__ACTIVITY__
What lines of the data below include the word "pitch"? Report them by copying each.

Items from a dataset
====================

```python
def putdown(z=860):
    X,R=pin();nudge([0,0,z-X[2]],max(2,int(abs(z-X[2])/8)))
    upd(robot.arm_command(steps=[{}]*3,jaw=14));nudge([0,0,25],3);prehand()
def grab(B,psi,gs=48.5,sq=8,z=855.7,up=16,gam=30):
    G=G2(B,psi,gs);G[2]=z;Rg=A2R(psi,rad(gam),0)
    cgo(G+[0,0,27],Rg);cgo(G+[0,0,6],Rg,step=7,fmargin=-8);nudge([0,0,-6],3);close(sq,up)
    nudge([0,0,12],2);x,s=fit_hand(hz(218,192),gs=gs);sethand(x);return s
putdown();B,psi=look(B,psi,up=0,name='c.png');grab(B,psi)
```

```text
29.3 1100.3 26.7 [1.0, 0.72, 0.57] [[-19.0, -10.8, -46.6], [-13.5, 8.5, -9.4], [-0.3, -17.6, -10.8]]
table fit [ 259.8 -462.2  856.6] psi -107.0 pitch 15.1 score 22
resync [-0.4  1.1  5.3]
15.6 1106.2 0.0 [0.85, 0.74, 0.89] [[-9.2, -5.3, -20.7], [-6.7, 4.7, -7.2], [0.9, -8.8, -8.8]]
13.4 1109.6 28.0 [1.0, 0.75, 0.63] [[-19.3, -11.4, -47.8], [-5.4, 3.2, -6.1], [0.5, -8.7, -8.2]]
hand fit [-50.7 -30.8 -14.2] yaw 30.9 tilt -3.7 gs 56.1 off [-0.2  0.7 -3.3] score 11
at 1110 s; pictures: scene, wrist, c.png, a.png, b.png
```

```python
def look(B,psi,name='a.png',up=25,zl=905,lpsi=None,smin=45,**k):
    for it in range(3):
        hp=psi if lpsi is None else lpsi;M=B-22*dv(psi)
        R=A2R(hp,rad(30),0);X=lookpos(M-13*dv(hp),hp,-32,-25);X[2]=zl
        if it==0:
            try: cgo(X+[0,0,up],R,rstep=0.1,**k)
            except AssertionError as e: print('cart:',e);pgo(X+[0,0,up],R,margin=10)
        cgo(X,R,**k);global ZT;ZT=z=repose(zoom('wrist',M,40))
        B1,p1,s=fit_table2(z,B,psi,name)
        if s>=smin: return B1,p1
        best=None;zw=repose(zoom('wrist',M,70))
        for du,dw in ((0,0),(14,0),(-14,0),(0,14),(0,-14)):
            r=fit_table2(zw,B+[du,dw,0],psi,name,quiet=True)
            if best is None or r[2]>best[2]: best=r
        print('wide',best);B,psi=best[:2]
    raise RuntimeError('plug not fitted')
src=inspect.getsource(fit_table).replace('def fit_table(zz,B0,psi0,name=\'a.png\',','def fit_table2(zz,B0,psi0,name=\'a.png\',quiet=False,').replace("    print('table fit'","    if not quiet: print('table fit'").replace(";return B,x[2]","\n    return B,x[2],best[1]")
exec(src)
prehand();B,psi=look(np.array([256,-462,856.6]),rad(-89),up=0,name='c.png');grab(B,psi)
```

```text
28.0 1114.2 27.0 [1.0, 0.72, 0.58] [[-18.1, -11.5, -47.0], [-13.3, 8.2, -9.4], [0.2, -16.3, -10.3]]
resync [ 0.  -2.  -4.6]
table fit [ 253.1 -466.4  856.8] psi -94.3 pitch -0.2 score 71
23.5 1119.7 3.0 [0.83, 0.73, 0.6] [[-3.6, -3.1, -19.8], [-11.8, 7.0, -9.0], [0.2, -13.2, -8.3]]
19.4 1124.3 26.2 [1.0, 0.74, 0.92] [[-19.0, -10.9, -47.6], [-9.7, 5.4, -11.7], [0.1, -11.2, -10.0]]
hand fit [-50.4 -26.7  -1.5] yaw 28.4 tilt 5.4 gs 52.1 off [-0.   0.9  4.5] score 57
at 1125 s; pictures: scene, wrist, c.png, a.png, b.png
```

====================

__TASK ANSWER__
table fit [ 259.8 -462.2  856.6] psi -107.0 pitch 15.1 score 22
table fit [ 253.1 -466.4  856.8] psi -94.3 pitch -0.2 score 71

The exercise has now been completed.